‘Do you think it has some significance?’
‘Perhaps. But I cannot see what.’
‘There is nothing,’ I said. ‘There is nothing here for us. I begin to regret that we ever found this house. It’s shrouded in mystery and death and leads us nowhere.’
‘Do not give up hope,’ Jones replied. ‘Our path may be a murky one but our enemy has shown himself. The battle lines are at least engaged.’
He had no sooner spoken than we were interrupted by a commotion from the hall. Someone had come in. The police officers were trying to prevent them moving forward. There were voices raised in anger and, among them, an accent that I recognised as American.
Jones and I hurried out of the study to find a slim, rather languid man with black hair plastered down in an oily wave across his forehead, small eyes and a well-cultivated moustache drooping over his lip. If Scotchy Lavelle had exuded violence, this man presented more a sense of considered menace. He would kill you—but he would think about it first. The many years he had spent in prison had left their mark on him, for his skin was unnaturally pale and dead-looking. It was made worse by the fact that he was dressed entirely in black—a tight-fitting frock coat and patent leather shoes—and held a walking stick, also black, which he was brandishing almost like a weapon, holding back the police officers who had rounded on him, pressing him back. He had not come alone. Three young men had entered the house and stood surrounding him, hooligan boys from the look of them, aged about twenty with pale faces, ragged clothes, sticks and heavy boots.

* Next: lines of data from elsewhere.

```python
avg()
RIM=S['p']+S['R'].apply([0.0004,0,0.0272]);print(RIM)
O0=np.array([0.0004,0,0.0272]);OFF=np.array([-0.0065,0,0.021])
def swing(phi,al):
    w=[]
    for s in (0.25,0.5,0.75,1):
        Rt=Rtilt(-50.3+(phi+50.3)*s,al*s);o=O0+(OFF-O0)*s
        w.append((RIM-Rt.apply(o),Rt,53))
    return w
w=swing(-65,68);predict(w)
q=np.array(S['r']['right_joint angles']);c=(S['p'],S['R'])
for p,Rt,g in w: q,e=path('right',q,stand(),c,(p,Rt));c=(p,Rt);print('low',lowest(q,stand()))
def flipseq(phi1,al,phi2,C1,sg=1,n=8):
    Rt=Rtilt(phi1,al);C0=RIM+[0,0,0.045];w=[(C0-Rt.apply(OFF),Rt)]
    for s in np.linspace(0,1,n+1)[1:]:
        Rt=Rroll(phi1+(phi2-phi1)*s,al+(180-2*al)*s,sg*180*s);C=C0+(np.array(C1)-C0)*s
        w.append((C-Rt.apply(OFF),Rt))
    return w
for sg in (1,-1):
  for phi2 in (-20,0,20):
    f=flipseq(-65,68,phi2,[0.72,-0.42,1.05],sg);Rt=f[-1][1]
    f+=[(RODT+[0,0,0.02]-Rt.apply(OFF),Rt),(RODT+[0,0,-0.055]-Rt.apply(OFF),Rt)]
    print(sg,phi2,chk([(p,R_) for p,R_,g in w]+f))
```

They had all seen what had happened to Scotchy Lavelle. How could they have avoided it? The man was staring at the corpse with horror but also with disgust, as if it were a personal insult that such a thing could be permitted.
‘What the devil has happened here?’ he was demanding. He looked round as Jones emerged from the study. ‘Who are you?’
‘My name is Athelney Jones. I am a detective from Scotland Yard.’
‘A detective! Well, that’s very helpful. A little bit late, don’t you think? Do you know who did this?’ It was his accent I had heard. Less profane than Lavelle’s, it was nonetheless clear that he too had come from New York.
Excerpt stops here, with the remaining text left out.